Tuesday, November 29, 2005

No Confidence

These are some things that pissed me off in the coverage of this whole thing:

CBC/Peter Mansbridge- Well, I don't suppose anyone could claim it was a surprise, so why was the CBC so unprepared? I watched their coverage last night and this morning and it sucked both times.

Last night, someone should have told Peter Mansbridge to shut the %&#*%$ up so that we could hear what was going on in the back ground. Perhaps he didn't realize that we didn't all tune in to hear what he had to say, but rather to watch the proceedings. And then, this morning, they totally flubbed the announcing of the limos arriving at Rideau Hall.

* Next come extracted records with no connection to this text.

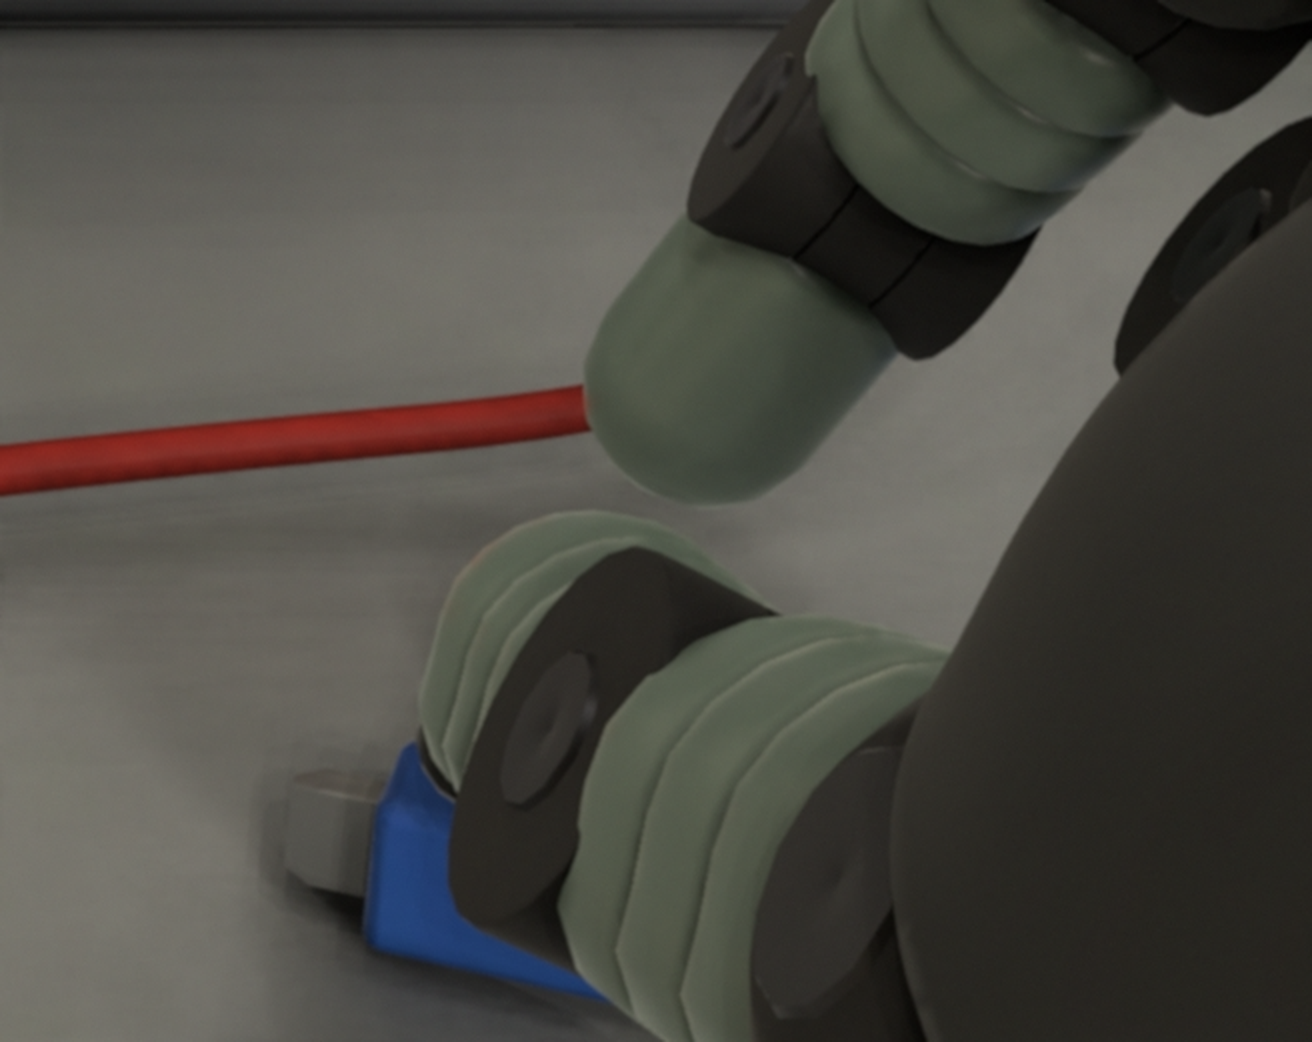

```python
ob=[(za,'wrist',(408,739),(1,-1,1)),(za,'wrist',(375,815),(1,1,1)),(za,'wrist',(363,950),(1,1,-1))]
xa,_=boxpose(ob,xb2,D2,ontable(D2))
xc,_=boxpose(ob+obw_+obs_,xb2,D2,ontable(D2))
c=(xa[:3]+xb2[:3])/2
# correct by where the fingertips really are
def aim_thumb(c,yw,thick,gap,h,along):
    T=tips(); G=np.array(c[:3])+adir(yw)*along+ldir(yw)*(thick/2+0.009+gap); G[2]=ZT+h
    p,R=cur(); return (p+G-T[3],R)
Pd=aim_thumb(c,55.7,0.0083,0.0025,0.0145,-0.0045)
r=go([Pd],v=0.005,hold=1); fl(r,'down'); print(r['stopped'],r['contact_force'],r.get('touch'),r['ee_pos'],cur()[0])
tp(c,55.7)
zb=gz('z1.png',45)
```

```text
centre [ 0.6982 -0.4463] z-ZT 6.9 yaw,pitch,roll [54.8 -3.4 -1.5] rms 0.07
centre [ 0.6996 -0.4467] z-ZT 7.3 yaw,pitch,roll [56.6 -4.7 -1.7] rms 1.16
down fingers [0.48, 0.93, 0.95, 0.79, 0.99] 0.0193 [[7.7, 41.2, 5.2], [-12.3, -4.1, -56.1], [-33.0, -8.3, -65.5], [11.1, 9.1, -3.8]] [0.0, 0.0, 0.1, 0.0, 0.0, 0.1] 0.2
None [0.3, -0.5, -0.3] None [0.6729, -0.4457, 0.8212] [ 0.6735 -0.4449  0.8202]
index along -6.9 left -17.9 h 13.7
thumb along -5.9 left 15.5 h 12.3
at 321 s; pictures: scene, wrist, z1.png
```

The Canadian Reform Alliance Party/Stephen Harper- He has had over a year since the last election to learn French. Why didn't he? In his speeches last night and this morning he didn't say more than a phrase in French. He'd be talking, then he'd say a phrase in French, there would be that second of transition when the translator audio cuts in, and he'd already be back to English. I don't see why it's so hard to speak French when you are working from notes that someone else has written and you've been coached on the pronunciation. Is he that stupid that his handlers can't even train him to phonetically pronounce a whole sentence or two in another language.
His speaking skills are really quite bad. He says something and then looks around in that skittish way, as if he's expecting people to throw stuff at him, which would be understandable if I was in the audience, but he was speaking to his own MPs.

Awkward Arm Raises- John Stewart had a bit about this the other night and he's so right. The awkward arm raise is so painful to watch. If I was the leader of any of those parties, I'd ban them.


2 comments:

Anonymous said...

njjeeebk. that's a good one.

the new cbc reality: no staff. I was listening to the report on the radio last night (no tv, and it let me go shopping while hearing don newman blather on in my ear). they were so cheap that the didn't hire a translator. paul martin's horrid speech to his caucus, every time he slipped into french, had newman jump in and explain that the government has just fallen, etc, until it went back into english. pitiful.

Jennifer said...

Watching the TV version with the translators was a bit painful too, a lot of the time they'd say the same thing in English and in French. So the translators are stumbling over what they are saying and you just want to yell the whole thing out because you just heard it in English.
I didn't realize that the CBC had to cut so much staff. Perhaps they could have fired Newman and/or Mansbridge and gotten some cheaper, younger, no-name hosts and then they'd have been able to pay their tech and translation staff.
On the other hand if I was the CBC staff, I'd make it my mission to have "technical difficulties" every time the person responsible for the money shortage tried to give a speech.